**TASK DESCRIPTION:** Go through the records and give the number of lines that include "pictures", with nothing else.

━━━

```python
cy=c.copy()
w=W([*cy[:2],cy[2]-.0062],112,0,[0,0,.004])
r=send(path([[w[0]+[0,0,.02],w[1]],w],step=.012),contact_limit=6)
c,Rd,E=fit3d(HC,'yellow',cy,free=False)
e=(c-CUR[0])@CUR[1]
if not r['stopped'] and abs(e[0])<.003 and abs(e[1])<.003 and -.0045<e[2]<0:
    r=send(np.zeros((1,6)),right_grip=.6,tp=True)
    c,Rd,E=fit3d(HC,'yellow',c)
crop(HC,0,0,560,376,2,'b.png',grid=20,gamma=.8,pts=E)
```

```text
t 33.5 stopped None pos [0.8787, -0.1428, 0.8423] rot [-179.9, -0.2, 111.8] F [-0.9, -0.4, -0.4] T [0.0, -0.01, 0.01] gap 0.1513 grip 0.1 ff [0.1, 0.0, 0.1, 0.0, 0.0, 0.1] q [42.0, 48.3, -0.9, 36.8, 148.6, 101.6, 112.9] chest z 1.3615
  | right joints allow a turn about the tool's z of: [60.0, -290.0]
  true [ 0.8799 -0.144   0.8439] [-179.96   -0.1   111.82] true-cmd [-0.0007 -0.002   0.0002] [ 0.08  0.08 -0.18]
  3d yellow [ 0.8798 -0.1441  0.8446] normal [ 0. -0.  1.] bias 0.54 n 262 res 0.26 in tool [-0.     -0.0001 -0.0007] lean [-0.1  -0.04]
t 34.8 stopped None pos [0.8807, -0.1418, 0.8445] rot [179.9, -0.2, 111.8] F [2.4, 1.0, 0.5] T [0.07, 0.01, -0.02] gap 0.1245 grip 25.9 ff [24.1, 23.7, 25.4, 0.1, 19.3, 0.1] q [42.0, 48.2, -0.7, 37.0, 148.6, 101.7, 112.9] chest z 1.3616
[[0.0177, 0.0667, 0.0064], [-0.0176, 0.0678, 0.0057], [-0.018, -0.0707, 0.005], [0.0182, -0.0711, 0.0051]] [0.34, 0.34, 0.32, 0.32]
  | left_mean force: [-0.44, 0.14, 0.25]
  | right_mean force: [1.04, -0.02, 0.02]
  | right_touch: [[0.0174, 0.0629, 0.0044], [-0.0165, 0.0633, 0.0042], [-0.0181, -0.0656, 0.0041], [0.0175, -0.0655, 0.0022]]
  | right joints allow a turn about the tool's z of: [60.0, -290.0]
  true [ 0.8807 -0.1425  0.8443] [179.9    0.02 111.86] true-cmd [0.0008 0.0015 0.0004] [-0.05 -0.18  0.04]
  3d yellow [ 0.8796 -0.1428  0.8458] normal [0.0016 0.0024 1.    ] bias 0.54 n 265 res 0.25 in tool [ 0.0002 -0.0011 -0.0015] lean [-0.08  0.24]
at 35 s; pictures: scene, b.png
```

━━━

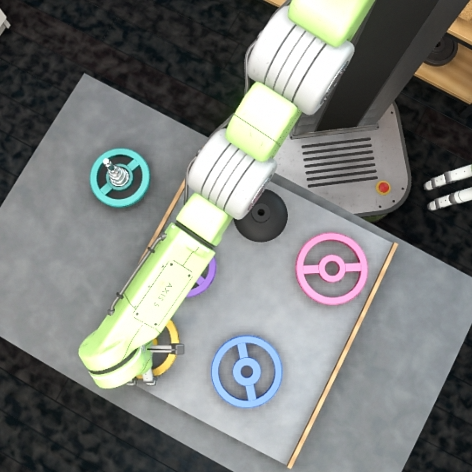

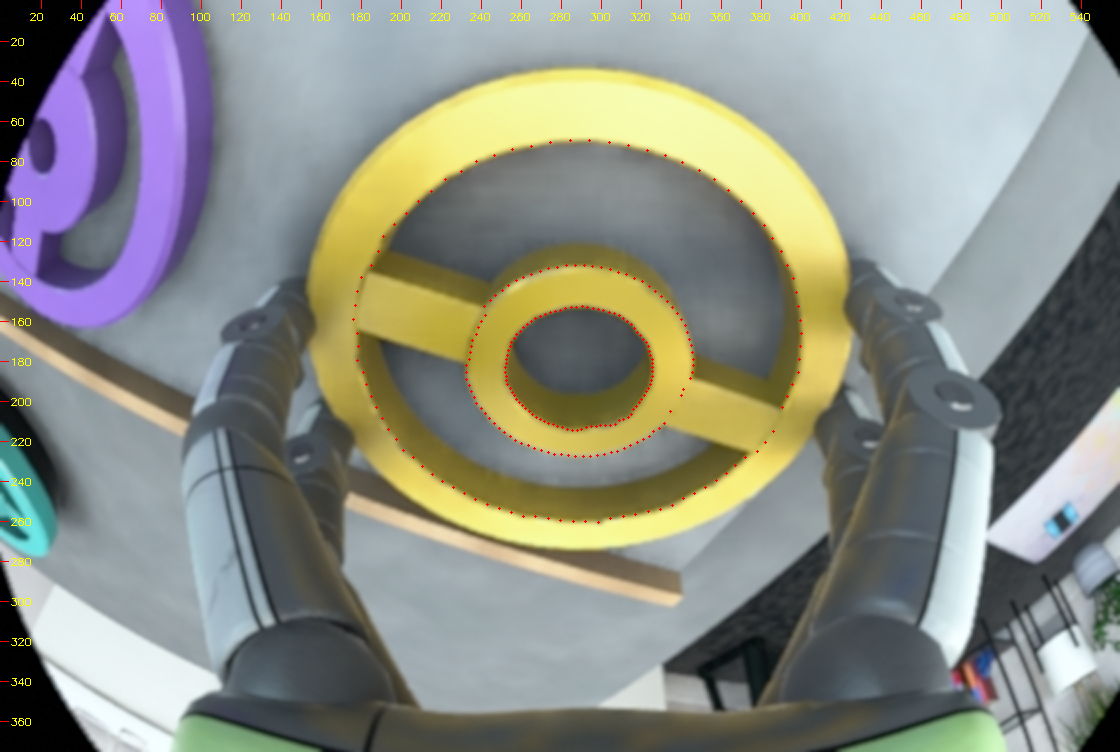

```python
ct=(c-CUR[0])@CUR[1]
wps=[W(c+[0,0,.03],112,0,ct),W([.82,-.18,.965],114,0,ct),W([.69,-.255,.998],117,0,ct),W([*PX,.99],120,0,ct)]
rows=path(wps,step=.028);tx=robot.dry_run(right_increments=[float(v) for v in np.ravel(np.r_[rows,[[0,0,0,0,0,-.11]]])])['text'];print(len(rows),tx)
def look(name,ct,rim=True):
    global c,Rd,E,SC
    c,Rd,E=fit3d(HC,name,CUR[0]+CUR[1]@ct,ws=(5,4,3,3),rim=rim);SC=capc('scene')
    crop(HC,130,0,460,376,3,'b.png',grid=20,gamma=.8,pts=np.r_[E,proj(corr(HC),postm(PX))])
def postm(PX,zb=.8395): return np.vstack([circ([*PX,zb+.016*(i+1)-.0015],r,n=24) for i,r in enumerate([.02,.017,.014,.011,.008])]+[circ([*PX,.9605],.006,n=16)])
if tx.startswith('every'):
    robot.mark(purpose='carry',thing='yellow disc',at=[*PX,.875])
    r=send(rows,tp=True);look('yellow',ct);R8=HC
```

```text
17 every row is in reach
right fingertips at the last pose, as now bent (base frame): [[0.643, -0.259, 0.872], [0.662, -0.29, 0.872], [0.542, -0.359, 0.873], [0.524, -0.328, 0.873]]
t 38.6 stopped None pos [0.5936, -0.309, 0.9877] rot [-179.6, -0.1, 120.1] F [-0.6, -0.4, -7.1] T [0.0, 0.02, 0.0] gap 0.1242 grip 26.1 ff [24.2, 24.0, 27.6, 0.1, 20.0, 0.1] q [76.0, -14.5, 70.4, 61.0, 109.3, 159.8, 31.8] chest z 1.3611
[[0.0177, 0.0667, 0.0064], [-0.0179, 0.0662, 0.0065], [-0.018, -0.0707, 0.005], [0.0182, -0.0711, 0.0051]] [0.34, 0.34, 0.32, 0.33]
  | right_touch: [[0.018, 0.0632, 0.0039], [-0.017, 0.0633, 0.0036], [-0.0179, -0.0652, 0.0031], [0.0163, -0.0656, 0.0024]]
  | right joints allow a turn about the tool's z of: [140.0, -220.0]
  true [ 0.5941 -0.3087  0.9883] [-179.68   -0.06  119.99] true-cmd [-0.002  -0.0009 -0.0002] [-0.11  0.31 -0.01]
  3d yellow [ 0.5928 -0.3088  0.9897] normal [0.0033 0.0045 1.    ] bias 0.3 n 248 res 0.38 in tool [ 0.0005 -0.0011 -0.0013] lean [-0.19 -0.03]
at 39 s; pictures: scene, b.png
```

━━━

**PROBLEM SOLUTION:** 2